Today, I was thinking more about using AI and Access. Particularly VBA, but I’d also like to be able to see if AI can understand my exported Access object files (I’m using OASIS SVN to export the Access objects currently, but there are other apps that can do that). Since Access exports forms, reports, queries, and modules, then theoretically, I could work with an AI that could figure out how to modify these exported files so I could work with the AI to request particular changes or suggestions, save it to the file and import it into my Access database.
Here’s what I’m finding so far:
- ChatGPT Team – My brother is using this to take an existing .Net app and use components from it to create a phone app for iPhones. He’s connected it to his repository and makes the changes it recommends manually. It’s helped him considerably and seems to have some promise. The particular license is for at least 2 people though, so it doesn’t make as much sense for a single person. One of the main benefits is the ability to have a persistent code base uploaded to the ChatGPT system.
- SDOpenAI – This is a plugin for Access using the OpenAI API. This has lots of promise. You can program this AI directly to do whatever you want and create ribbons and functions you can utilize in your apps for your users if you want. It has access to many of the OpenAI models. It is a pay as you go system. No subscription, you have to charge up an account which the API calls deduct from every time you do something with it. This does not have persistent knowledge you can load into it, but you can upload context with your requests. This allows you to upload a bunch of different functions to the API with a particular request, but you have to keep doing so. It can modify your code directly in the Access VBA IDE.
- SDOpenAI Assistants – This is a plugin for multiple Office apps and allows you to connect with OpenAI assistant APIs. These have persistent data vectors you can upload (meaning I could upload the exported database) and they will be available by that agent to use at any time for any request. So you don’t need to keep uploading the same data over and over. It can also perform some tasks, similar to the way connectors work in Microsoft Flow (or whatever they call it now). I don’t believe it could directly modify the database, but perhaps you could build a custom workflow of some kind that would be able to import changed files into your database… This could be a potential solution that could do everything. Not 100% sure yet.
- Copilot (free version in Edge) – I was able to upload a file to Onedrive and Copilot was able to look at it and analyze it. It was able to figure out what the database was running when it opened and give me tips on optimizing it. The main problem here is that the data you upload does not persist. You have to upload it with each session. It could however give me updated code which I could plug back in via the VBE editor or re-import it into the database. I am not aware of any pay versions that persist data. Copilot said there were not any, but I have found that sometimes it is just unaware as well. Another limitation of all the Copilot versions is that the models it uses are very limited and it does not use some of the newer advanced learning models (although that may be outdated info at this point… I do see in Copilot Chat the ability to go slower and think deeper…)

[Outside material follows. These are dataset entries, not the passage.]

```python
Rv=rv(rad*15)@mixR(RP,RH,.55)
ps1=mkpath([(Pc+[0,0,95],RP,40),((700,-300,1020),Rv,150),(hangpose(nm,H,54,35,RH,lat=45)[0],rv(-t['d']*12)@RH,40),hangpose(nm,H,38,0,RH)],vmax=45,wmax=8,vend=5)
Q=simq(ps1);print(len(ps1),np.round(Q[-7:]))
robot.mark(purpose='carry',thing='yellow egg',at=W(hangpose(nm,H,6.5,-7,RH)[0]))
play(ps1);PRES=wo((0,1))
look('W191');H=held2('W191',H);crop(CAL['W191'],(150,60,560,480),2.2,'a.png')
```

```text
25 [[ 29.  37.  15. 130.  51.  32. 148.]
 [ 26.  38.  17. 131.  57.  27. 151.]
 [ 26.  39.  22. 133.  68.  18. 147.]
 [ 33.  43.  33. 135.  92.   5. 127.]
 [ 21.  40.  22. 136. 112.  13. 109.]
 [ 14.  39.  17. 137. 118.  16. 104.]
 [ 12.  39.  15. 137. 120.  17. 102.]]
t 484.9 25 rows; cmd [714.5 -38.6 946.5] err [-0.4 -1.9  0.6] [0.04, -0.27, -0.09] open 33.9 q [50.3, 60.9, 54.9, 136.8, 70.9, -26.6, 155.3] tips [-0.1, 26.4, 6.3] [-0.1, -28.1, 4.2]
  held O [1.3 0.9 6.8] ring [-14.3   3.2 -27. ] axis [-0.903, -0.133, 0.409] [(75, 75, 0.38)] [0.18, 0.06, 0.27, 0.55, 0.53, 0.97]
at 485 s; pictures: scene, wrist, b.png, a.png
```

- I also just briefly started looking into Github Copilot and found that it is available via Visual Studio Code (Not Visual Studio) and that Visual Studio Code has plugins to work with VBA. I’m not sure about how one might use this. It may offer some similar features to SDOpenAI Assistants in being able to work with a GitHub repository (persistent data) and also it could potentially update the code in your VS Code window which you could save to the GitHub repository. Perhaps you could also set up some kind of workflow to automatically import that new code into your Access database.